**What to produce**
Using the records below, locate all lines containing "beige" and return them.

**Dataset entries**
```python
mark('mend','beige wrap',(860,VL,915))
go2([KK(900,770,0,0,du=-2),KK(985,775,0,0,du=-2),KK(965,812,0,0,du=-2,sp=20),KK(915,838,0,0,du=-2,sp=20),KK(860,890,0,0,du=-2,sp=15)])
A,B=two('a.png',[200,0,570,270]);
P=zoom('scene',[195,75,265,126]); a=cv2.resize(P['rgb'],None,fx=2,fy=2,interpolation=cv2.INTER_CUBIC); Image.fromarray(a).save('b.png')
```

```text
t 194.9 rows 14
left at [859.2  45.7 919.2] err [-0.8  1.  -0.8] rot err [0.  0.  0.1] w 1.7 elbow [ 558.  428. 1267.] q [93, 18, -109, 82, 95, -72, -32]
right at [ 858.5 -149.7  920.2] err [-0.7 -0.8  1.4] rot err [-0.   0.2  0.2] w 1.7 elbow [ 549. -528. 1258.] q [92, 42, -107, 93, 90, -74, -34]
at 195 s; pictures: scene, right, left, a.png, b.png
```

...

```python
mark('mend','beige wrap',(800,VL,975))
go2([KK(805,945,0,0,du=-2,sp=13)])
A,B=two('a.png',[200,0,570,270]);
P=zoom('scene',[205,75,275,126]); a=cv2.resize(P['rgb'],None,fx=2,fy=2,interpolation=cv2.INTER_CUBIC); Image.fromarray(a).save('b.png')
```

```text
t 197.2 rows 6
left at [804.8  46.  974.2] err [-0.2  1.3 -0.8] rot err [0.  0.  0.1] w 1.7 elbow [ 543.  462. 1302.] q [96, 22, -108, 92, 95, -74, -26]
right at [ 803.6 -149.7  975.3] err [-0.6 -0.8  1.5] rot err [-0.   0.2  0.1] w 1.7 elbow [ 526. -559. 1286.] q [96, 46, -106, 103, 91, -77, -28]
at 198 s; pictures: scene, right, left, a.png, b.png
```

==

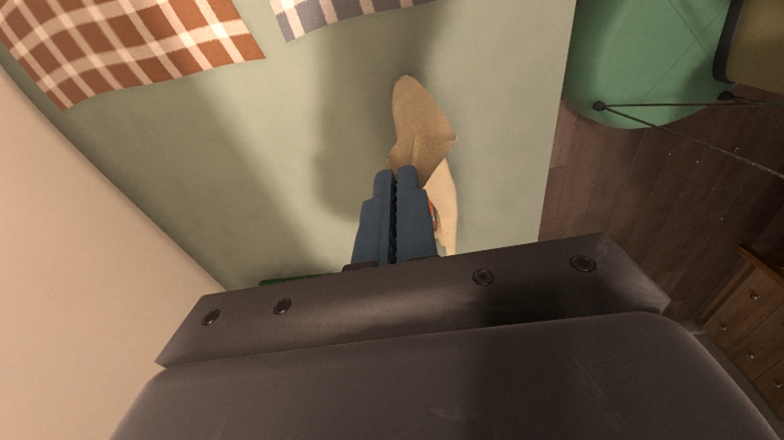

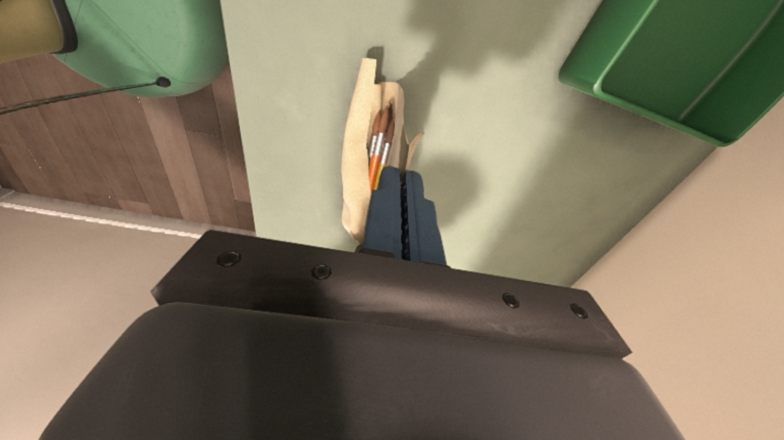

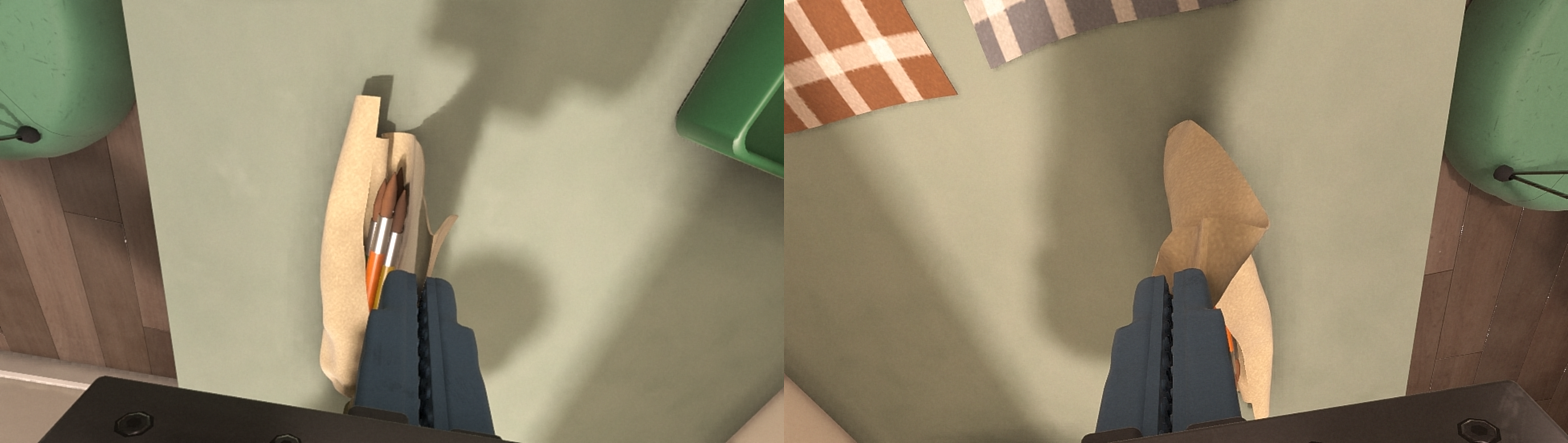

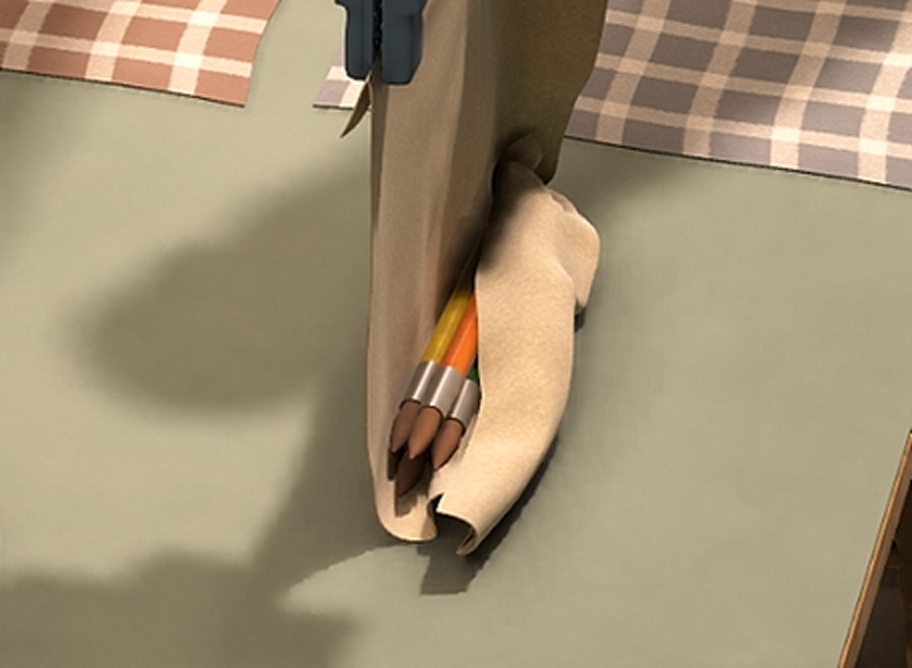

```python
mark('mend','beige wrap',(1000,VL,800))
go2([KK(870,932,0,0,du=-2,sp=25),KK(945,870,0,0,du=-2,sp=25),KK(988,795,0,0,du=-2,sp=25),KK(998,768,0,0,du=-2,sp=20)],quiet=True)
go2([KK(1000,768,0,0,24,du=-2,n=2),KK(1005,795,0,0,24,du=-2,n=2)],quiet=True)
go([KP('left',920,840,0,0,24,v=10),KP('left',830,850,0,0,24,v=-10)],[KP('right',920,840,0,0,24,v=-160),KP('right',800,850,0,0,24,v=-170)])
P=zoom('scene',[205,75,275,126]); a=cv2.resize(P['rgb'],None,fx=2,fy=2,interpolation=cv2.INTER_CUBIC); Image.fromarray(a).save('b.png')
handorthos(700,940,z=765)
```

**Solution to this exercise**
mark('mend','beige wrap',(860,VL,915))
mark('mend','beige wrap',(800,VL,975))
mark('mend','beige wrap',(1000,VL,800))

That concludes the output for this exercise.